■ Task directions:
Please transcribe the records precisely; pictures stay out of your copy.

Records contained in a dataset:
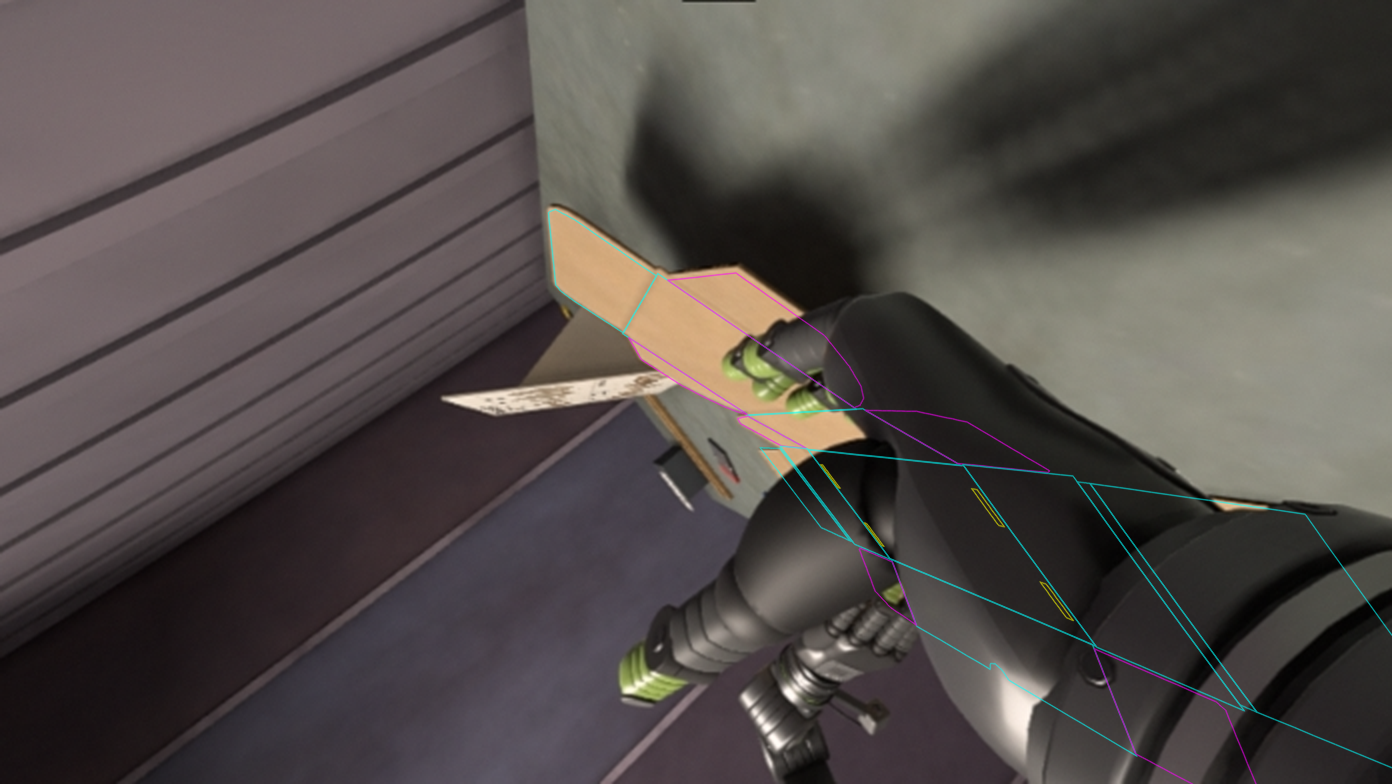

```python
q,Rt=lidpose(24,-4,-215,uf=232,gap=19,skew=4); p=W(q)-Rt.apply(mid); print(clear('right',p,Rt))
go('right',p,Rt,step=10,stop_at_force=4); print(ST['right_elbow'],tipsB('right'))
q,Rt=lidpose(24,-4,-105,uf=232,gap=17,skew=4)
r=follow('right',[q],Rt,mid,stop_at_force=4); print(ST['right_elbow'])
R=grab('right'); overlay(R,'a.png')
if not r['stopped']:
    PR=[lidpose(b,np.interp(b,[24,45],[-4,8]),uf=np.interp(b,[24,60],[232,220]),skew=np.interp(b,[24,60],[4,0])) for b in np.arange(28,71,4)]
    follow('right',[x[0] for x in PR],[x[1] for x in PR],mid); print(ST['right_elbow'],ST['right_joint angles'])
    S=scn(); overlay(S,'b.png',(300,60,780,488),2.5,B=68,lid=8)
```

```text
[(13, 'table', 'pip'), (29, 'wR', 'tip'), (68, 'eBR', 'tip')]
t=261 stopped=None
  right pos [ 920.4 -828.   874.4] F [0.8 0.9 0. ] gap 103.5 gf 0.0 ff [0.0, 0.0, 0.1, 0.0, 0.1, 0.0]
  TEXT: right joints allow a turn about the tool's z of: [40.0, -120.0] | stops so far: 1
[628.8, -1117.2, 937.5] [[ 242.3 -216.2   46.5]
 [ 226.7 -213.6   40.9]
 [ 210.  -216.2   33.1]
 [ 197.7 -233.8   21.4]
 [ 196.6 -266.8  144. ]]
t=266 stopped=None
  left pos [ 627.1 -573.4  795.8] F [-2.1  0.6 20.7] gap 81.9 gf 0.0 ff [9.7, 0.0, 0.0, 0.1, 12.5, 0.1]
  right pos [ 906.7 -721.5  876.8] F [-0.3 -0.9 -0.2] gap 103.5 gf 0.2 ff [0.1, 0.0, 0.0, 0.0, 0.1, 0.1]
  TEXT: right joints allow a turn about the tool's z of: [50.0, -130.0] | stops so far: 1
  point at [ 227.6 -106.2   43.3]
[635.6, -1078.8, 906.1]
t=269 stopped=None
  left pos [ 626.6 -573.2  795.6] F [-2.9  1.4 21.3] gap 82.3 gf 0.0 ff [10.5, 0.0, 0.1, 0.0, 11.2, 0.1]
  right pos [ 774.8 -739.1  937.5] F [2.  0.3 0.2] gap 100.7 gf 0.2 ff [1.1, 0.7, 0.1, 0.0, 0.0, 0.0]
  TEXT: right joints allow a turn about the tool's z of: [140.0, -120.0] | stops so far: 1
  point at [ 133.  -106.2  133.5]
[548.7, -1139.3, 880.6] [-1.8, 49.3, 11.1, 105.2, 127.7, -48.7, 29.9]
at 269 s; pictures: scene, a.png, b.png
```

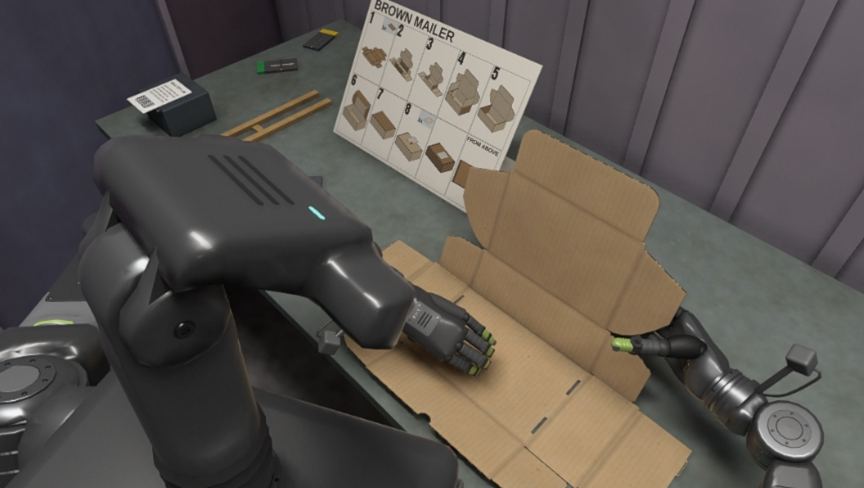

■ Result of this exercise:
```python
q,Rt=lidpose(24,-4,-215,uf=232,gap=19,skew=4); p=W(q)-Rt.apply(mid); print(clear('right',p,Rt))
go('right',p,Rt,step=10,stop_at_force=4); print(ST['right_elbow'],tipsB('right'))
q,Rt=lidpose(24,-4,-105,uf=232,gap=17,skew=4)
r=follow('right',[q],Rt,mid,stop_at_force=4); print(ST['right_elbow'])
R=grab('right'); overlay(R,'a.png')
if not r['stopped']:
    PR=[lidpose(b,np.interp(b,[24,45],[-4,8]),uf=np.interp(b,[24,60],[232,220]),skew=np.interp(b,[24,60],[4,0])) for b in np.arange(28,71,4)]
    follow('right',[x[0] for x in PR],[x[1] for x in PR],mid); print(ST['right_elbow'],ST['right_joint angles'])
    S=scn(); overlay(S,'b.png',(300,60,780,488),2.5,B=68,lid=8)
```

```text
[(13, 'table', 'pip'), (29, 'wR', 'tip'), (68, 'eBR', 'tip')]
t=261 stopped=None
  right pos [ 920.4 -828.   874.4] F [0.8 0.9 0. ] gap 103.5 gf 0.0 ff [0.0, 0.0, 0.1, 0.0, 0.1, 0.0]
  TEXT: right joints allow a turn about the tool's z of: [40.0, -120.0] | stops so far: 1
[628.8, -1117.2, 937.5] [[ 242.3 -216.2   46.5]
 [ 226.7 -213.6   40.9]
 [ 210.  -216.2   33.1]
 [ 197.7 -233.8   21.4]
 [ 196.6 -266.8  144. ]]
t=266 stopped=None
  left pos [ 627.1 -573.4  795.8] F [-2.1  0.6 20.7] gap 81.9 gf 0.0 ff [9.7, 0.0, 0.0, 0.1, 12.5, 0.1]
  right pos [ 906.7 -721.5  876.8] F [-0.3 -0.9 -0.2] gap 103.5 gf 0.2 ff [0.1, 0.0, 0.0, 0.0, 0.1, 0.1]
  TEXT: right joints allow a turn about the tool's z of: [50.0, -130.0] | stops so far: 1
  point at [ 227.6 -106.2   43.3]
[635.6, -1078.8, 906.1]
t=269 stopped=None
  left pos [ 626.6 -573.2  795.6] F [-2.9  1.4 21.3] gap 82.3 gf 0.0 ff [10.5, 0.0, 0.1, 0.0, 11.2, 0.1]
  right pos [ 774.8 -739.1  937.5] F [2.  0.3 0.2] gap 100.7 gf 0.2 ff [1.1, 0.7, 0.1, 0.0, 0.0, 0.0]
  TEXT: right joints allow a turn about the tool's z of: [140.0, -120.0] | stops so far: 1
  point at [ 133.  -106.2  133.5]
[548.7, -1139.3, 880.6] [-1.8, 49.3, 11.1, 105.2, 127.7, -48.7, 29.9]
at 269 s; pictures: scene, a.png, b.png
```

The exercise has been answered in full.